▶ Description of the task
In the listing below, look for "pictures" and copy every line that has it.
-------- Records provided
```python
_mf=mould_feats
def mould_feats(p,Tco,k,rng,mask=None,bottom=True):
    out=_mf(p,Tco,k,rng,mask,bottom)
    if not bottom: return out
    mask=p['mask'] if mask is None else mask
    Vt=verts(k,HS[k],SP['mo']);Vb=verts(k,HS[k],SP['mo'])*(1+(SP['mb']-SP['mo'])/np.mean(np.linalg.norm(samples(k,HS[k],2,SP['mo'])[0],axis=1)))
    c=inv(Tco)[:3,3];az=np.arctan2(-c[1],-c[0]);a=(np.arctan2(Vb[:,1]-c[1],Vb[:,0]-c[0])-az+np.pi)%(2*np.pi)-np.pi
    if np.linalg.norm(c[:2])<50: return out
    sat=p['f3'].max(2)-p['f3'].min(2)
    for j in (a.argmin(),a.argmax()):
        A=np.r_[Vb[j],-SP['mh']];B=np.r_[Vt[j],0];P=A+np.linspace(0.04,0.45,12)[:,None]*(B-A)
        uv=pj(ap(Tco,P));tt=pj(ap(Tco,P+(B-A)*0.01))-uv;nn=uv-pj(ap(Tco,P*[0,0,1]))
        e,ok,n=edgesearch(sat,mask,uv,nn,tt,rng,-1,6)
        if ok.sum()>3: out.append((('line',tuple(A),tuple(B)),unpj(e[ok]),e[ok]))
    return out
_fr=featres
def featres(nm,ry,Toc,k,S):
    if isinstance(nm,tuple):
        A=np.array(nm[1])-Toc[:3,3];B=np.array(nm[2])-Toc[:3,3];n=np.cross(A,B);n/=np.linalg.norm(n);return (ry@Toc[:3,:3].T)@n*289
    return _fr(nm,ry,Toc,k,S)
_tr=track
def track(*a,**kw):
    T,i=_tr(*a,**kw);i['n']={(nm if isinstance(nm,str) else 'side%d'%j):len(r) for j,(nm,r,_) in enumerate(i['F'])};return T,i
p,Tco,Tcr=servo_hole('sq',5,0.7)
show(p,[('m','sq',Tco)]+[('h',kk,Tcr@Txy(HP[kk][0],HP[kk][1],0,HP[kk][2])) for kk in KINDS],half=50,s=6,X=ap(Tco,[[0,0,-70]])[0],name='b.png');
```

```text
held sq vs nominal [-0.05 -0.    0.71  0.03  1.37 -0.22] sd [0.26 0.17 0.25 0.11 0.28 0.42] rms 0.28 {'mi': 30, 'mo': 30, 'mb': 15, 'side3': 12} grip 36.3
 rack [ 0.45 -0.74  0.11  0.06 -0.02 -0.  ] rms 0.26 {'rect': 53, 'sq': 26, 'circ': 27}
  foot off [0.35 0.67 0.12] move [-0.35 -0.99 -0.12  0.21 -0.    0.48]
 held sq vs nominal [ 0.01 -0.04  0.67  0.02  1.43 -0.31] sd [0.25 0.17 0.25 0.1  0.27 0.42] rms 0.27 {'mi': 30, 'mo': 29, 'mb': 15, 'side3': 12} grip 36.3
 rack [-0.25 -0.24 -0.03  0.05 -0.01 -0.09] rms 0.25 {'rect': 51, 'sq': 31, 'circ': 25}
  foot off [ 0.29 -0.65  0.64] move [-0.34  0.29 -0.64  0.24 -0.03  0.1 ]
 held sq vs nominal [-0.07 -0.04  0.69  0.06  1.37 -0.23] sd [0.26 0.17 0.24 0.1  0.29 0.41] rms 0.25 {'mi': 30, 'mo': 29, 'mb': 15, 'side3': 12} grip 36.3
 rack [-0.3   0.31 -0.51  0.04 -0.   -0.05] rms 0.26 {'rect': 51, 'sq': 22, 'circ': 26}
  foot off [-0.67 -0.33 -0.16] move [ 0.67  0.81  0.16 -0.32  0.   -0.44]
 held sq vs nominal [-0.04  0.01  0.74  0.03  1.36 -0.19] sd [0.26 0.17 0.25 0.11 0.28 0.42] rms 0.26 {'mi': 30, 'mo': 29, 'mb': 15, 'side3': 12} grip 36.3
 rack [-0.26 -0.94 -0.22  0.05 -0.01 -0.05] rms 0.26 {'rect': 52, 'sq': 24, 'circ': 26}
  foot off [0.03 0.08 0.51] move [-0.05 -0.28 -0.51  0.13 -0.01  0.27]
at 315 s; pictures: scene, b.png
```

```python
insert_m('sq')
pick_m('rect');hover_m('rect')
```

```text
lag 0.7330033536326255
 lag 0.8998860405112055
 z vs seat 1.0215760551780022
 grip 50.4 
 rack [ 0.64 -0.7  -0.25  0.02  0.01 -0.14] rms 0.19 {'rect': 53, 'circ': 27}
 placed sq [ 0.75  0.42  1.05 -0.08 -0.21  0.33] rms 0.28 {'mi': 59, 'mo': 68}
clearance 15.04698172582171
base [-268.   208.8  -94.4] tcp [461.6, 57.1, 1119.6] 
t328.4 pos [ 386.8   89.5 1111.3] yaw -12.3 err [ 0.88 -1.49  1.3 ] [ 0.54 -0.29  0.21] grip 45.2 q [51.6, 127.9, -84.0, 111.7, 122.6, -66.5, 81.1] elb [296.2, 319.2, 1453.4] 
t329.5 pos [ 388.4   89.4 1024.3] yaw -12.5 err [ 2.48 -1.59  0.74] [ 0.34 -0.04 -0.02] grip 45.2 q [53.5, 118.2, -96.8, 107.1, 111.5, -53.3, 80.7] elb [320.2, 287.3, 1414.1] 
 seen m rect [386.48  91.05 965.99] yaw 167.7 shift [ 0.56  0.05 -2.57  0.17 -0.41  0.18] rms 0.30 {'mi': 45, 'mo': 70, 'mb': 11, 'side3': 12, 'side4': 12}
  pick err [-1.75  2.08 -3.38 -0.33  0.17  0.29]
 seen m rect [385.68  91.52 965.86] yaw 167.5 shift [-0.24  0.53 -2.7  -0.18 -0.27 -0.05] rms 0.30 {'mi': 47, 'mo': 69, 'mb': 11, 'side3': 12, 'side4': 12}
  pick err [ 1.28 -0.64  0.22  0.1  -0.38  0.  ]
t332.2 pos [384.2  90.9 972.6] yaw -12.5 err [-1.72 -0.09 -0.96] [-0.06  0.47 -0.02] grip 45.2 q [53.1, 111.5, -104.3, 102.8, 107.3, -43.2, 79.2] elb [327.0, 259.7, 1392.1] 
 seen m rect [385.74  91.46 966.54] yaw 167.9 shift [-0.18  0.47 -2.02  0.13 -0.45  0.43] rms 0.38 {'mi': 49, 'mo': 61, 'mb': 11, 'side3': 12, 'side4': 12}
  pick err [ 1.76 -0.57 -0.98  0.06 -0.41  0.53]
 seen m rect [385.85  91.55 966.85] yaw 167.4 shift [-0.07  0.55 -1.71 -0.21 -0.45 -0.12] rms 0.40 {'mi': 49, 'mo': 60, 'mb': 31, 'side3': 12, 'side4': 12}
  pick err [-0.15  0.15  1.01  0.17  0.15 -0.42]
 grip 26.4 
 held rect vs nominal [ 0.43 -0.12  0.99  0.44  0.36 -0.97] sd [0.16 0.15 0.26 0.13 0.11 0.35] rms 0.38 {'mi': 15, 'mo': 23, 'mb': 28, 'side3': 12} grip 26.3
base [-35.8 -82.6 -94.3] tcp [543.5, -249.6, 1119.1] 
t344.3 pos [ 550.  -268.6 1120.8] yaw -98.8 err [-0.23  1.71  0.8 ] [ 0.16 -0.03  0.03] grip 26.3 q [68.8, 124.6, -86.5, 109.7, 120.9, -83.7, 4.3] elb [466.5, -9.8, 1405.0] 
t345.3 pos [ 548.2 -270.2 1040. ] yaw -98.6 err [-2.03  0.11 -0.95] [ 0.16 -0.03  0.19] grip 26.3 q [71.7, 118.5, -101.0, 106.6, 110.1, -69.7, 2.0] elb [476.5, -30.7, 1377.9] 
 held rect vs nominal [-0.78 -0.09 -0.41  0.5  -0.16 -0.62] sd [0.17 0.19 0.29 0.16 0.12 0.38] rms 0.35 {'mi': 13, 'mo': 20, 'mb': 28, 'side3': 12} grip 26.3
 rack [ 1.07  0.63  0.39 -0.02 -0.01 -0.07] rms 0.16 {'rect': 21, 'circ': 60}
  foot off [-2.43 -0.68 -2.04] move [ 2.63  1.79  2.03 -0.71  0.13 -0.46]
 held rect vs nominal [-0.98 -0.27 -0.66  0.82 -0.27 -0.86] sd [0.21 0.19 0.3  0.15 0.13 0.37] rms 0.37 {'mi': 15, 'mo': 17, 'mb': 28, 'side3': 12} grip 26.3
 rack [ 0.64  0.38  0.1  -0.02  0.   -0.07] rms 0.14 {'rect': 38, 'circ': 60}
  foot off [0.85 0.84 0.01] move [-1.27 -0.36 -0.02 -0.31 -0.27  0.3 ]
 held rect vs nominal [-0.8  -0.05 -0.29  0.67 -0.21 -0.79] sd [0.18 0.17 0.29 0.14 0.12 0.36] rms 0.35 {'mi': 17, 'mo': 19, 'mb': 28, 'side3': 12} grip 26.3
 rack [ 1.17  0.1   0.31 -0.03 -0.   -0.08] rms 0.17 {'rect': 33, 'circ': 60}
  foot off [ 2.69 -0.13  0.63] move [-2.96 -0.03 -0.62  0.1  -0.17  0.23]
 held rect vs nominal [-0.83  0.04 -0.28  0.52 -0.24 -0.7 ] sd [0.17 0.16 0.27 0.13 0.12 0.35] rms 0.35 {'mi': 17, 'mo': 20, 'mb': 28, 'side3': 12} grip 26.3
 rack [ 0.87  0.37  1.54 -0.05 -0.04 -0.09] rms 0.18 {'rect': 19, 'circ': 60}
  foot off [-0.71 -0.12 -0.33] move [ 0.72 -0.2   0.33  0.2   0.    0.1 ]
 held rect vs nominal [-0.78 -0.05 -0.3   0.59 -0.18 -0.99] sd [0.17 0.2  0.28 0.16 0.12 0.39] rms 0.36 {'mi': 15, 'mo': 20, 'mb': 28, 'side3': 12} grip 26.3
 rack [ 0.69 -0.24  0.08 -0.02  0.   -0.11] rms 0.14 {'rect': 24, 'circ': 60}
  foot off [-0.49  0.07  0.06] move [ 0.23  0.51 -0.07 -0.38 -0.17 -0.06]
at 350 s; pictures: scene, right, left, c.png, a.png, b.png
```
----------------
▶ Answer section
at 315 s; pictures: scene, b.png
at 350 s; pictures: scene, right, left, c.png, a.png, b.png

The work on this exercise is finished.